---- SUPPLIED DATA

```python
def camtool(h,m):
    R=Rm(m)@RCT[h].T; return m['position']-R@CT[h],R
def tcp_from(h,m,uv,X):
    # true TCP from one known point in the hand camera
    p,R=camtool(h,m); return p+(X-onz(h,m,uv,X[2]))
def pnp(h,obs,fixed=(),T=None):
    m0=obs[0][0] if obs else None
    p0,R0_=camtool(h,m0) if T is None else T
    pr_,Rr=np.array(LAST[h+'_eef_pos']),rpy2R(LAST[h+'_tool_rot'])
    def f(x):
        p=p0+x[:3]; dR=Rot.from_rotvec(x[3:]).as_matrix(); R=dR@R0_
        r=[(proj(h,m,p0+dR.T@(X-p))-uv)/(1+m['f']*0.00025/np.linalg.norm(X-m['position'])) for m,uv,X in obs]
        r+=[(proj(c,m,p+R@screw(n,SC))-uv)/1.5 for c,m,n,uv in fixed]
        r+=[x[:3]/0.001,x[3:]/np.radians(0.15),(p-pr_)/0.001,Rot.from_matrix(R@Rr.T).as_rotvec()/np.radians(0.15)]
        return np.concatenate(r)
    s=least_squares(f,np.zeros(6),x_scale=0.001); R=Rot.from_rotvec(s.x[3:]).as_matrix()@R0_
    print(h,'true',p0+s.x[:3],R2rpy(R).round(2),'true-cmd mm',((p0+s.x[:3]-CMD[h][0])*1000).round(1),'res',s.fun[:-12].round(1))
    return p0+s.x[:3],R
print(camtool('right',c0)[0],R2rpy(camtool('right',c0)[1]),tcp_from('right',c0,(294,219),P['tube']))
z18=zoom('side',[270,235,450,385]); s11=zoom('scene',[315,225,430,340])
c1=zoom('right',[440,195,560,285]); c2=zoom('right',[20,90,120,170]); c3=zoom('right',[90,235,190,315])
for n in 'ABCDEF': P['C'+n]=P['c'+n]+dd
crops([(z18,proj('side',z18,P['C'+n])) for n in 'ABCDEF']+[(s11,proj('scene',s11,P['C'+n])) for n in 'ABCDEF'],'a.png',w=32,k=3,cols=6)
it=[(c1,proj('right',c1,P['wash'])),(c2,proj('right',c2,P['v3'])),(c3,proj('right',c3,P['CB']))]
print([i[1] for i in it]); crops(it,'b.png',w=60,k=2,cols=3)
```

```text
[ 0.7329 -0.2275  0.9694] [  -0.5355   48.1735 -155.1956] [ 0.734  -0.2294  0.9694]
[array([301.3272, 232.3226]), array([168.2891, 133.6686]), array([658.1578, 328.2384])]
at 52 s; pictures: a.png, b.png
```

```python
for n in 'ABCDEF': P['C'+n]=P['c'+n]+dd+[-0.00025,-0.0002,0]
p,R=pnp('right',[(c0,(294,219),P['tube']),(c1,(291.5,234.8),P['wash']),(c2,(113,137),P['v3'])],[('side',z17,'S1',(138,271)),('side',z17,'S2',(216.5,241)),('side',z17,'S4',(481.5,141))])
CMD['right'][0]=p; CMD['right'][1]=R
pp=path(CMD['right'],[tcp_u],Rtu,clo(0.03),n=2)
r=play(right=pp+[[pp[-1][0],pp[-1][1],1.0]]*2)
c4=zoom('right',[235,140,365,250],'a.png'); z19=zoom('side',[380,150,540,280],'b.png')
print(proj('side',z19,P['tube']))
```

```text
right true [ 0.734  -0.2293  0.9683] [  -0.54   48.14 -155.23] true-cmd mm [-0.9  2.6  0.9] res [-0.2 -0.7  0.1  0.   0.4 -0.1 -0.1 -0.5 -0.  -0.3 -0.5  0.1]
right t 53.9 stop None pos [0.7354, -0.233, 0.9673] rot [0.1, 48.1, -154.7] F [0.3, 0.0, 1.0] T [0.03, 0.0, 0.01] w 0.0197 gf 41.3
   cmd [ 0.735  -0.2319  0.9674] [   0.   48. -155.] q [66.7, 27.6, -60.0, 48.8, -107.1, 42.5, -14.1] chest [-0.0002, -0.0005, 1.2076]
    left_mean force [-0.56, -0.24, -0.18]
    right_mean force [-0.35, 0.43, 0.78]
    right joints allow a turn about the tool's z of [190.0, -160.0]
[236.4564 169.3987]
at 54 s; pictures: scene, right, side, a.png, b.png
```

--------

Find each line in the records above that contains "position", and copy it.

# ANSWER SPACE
    R=Rm(m)@RCT[h].T; return m['position']-R@CT[h],R
        r=[(proj(h,m,p0+dR.T@(X-p))-uv)/(1+m['f']*0.00025/np.linalg.norm(X-m['position'])) for m,uv,X in obs]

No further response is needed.